Weniger Arbeiten: 30 Stunden und nicht mehr

Über 100 Prominente fordern in einem offenen Brief eine neue Debatte über Arbeitszeitverkürzung. So will man Massenarbeitslosigkeit bekämpfen.

Auf zur Arbeit, aber bitte nicht mehr als 30 Stunden pro Woche. Bild: ap

BERLIN taz | Um die Forderung nach Arbeitszeitverkürzung bei vollem Lohnausgleich ist es still geworden. Doch jetzt gibt es einen neuen Vorstoß. In einem offenen Brief, der diesen Montag vorgestellt wird und der taz vorliegt, fordern über 100 Wissenschaftler, Politiker, Gewerkschafter und Publizisten eine 30-Stunden-Woche bei vollem Lohnausgleich. Sie wenden sich damit an die Vorstände der Gewerkschaften, Parteien, Sozial- und Umweltverbände sowie die Kirchenleitungen in Deutschland.

„Wir brauchen ein gesamtgesellschaftliches Projekt Arbeitszeitverkürzung, es kann keine rein tarifpolitische Aufgabe mehr sein“, begründet Hein-Josef Bontrup, Professor für Wirtschaftsrecht an der Westfälischen Hochschule Gelsenkirchen und Mitinitiator des Briefs, den Vorstoß.

Die Unterzeichner des Schreibens, darunter auch die Linksparteipolitikerinnen Katja Kipping und Sarah Wagenknecht oder der Sozialphilosoph Oskar Negt, sehen eine Arbeitszeitverkürzung auf 30 Stunden bei vollem Lohnausgleich als Mittel, die Massenarbeitslosigkeit in Deutschland und Europa zu bekämpfen. „Ein Überangebot an den Arbeitsmärkten führt zu Lohnverfall“, heißt es in dem Brief. Angesichts steigender Arbeitslosigkeit in Europa gelte es aber zu verhindern, „weiterhin die Krisenlasten der lohnabhängigen Bevölkerungsmehrheit aufzubürden“.

Das Projekt Arbeitszeitverkürzung verstehen die Unterzeichner als gesamteuropäische und deutsche Aufgabe. „Neben den offiziell etwas über drei Millionen Arbeitslosen gibt es hierzulande über drei Millionen Teilzeitbeschäftigte, die im Schnitt 14,7 Stunden in der Woche arbeiten und denen das nicht reicht“, sagte Bontrup.

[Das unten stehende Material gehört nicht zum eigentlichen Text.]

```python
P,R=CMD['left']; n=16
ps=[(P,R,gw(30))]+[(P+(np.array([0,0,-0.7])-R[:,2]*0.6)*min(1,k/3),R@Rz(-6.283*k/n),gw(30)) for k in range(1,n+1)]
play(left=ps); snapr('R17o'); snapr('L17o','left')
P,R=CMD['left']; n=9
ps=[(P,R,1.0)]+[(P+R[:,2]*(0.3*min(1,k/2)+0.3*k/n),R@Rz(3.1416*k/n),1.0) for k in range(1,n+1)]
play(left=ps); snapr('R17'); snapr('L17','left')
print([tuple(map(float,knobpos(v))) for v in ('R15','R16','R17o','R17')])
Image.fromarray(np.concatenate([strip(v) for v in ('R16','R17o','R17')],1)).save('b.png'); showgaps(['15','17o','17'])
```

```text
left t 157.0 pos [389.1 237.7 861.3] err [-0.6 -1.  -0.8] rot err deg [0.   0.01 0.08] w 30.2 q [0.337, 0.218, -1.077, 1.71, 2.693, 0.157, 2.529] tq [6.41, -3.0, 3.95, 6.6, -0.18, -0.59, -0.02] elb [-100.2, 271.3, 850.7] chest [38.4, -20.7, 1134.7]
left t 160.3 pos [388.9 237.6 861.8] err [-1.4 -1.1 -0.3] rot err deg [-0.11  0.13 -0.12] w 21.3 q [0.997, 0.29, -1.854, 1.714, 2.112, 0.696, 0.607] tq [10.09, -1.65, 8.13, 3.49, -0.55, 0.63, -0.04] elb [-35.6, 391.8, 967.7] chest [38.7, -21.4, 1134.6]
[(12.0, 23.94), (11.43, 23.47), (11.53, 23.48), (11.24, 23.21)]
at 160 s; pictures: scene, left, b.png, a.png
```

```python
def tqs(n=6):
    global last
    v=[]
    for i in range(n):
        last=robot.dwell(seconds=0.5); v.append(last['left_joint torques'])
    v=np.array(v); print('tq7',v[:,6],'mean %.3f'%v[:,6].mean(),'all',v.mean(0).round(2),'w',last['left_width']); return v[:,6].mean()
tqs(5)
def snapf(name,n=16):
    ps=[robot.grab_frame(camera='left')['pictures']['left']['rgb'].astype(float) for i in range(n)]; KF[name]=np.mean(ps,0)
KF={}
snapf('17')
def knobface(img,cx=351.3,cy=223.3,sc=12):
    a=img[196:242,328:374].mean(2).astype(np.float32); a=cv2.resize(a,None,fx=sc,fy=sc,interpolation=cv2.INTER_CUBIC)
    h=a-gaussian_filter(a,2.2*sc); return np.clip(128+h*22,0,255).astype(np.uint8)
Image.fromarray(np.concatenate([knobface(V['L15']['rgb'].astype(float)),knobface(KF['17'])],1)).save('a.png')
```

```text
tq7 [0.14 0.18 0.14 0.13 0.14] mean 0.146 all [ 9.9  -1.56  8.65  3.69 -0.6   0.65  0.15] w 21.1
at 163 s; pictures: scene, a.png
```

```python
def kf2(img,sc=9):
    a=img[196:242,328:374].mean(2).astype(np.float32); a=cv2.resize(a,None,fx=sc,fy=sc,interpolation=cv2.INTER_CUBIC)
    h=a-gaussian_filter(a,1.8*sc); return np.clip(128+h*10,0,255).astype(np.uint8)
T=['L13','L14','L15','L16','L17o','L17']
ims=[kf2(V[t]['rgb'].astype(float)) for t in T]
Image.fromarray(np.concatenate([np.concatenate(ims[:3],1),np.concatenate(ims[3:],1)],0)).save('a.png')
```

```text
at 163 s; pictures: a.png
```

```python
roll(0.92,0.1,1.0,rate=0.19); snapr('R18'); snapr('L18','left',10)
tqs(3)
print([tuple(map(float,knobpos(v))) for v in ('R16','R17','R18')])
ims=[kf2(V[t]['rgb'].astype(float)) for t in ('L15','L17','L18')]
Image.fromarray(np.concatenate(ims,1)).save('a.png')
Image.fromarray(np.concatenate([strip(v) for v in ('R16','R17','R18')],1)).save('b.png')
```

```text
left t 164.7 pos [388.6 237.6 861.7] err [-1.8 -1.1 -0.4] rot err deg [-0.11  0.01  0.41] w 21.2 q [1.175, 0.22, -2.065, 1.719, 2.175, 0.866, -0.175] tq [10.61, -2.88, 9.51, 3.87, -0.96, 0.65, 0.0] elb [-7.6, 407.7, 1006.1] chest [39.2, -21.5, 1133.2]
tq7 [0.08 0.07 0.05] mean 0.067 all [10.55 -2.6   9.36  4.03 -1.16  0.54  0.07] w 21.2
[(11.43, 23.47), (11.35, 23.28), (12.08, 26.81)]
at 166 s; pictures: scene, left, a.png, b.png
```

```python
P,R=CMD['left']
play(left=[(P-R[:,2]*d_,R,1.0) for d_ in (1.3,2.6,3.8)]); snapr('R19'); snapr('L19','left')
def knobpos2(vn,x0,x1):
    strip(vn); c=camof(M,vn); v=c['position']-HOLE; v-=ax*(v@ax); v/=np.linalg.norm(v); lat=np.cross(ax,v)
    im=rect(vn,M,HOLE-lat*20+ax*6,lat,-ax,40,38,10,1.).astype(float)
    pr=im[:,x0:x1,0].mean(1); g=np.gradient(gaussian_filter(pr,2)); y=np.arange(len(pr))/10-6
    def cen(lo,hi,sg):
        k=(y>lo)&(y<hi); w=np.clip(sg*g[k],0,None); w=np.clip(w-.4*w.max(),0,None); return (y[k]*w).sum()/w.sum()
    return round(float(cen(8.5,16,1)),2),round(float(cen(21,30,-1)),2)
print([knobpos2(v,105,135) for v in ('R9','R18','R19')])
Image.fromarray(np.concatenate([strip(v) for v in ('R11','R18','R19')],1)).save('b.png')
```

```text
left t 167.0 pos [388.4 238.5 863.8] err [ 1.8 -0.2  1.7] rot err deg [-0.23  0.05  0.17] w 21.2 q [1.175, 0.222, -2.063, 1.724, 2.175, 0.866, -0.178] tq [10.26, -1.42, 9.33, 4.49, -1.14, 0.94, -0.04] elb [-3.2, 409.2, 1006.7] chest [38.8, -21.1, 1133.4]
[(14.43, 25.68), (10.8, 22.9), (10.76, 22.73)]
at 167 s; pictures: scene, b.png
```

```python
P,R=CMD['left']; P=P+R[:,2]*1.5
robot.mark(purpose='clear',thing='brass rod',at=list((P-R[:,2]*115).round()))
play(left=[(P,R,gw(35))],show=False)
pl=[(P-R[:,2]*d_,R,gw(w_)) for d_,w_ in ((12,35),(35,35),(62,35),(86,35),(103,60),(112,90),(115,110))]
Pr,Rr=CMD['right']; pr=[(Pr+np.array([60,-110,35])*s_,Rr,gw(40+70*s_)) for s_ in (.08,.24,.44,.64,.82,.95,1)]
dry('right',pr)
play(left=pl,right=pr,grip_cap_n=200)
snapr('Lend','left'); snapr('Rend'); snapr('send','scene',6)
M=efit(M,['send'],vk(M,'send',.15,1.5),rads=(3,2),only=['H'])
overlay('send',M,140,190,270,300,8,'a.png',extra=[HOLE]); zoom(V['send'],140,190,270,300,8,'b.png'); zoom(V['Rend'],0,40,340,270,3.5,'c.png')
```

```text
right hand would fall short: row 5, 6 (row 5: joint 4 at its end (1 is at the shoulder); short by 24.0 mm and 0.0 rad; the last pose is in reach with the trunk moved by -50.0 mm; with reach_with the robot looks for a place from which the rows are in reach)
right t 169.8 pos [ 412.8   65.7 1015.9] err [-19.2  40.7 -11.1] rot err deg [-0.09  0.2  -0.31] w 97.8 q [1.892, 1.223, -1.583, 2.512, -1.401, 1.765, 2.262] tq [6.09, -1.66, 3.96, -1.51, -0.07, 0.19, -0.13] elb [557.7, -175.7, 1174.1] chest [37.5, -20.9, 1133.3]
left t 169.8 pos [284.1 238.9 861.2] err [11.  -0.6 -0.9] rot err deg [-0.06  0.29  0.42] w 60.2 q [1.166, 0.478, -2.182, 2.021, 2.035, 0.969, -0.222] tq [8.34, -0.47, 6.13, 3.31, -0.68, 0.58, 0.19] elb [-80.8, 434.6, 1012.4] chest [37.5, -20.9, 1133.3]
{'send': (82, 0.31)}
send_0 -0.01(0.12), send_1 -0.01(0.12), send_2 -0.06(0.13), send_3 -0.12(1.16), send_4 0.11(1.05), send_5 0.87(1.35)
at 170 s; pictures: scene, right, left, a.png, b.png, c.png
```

Die Vorstände großer Unternehmer machen einen Bogen um das Thema

Eine Arbeitszeitverkürzung sollte gestreckt über mehrere Jahre erfolgen. Sie würde allerdings nur ohne Lohnverlust funktionieren, wenn der gesamte verteilungsneutrale Spielraum – also Inflationssteigerung sowie Produktivitätssteigerung – den Beschäftigten zugute käme.

Betrügen die Steigerungsraten beispielsweise jeweils zwei Prozent jährlich, müssten die Arbeitnehmer zwei Prozent mehr Lohn erhalten, um den Preisauftrieb auszugleichen, und könnten zudem ihre Arbeitszeit um zwei Prozent reduzieren. „Damit bleiben die Lohnstückkosten konstant, den Unternehmen enstehen keine Wettbewerbsnachteile“, sagte Bontrup.

Er sieht vor allem die Gewerkschaften in der Pflicht und fordert eine konzertierte DGB-Kampagne. Doch in den Vorständen aller großen Gewerkschaften meidet man das Thema. Nicht zuletzt, seit die IG Metall 2003 mit ihrem Streik für die 35-Stunden-Woche in Ostdeutschland mit Pauken und Trompeten scheiterte.

„Die Gewerkschaftsspitzen behaupten, die Beschäftigten wollen keine Arbeitszeitverkürzung, weil sie Lohnverlust und Arbeitsintensivierung fürchten. Meine Erfahrung ist aber, es fehlt an fundamentalem Wissen und Aufklärung“, sagte Bontrup. Selbst mancher Gerwerkschaftsvorstand „kapiert Dinge aus dem ersten Semester Ökonomie nicht. Man muss die Ware Arbeitskraft verknappen, sonst bekommt man die Löhne nicht hoch“.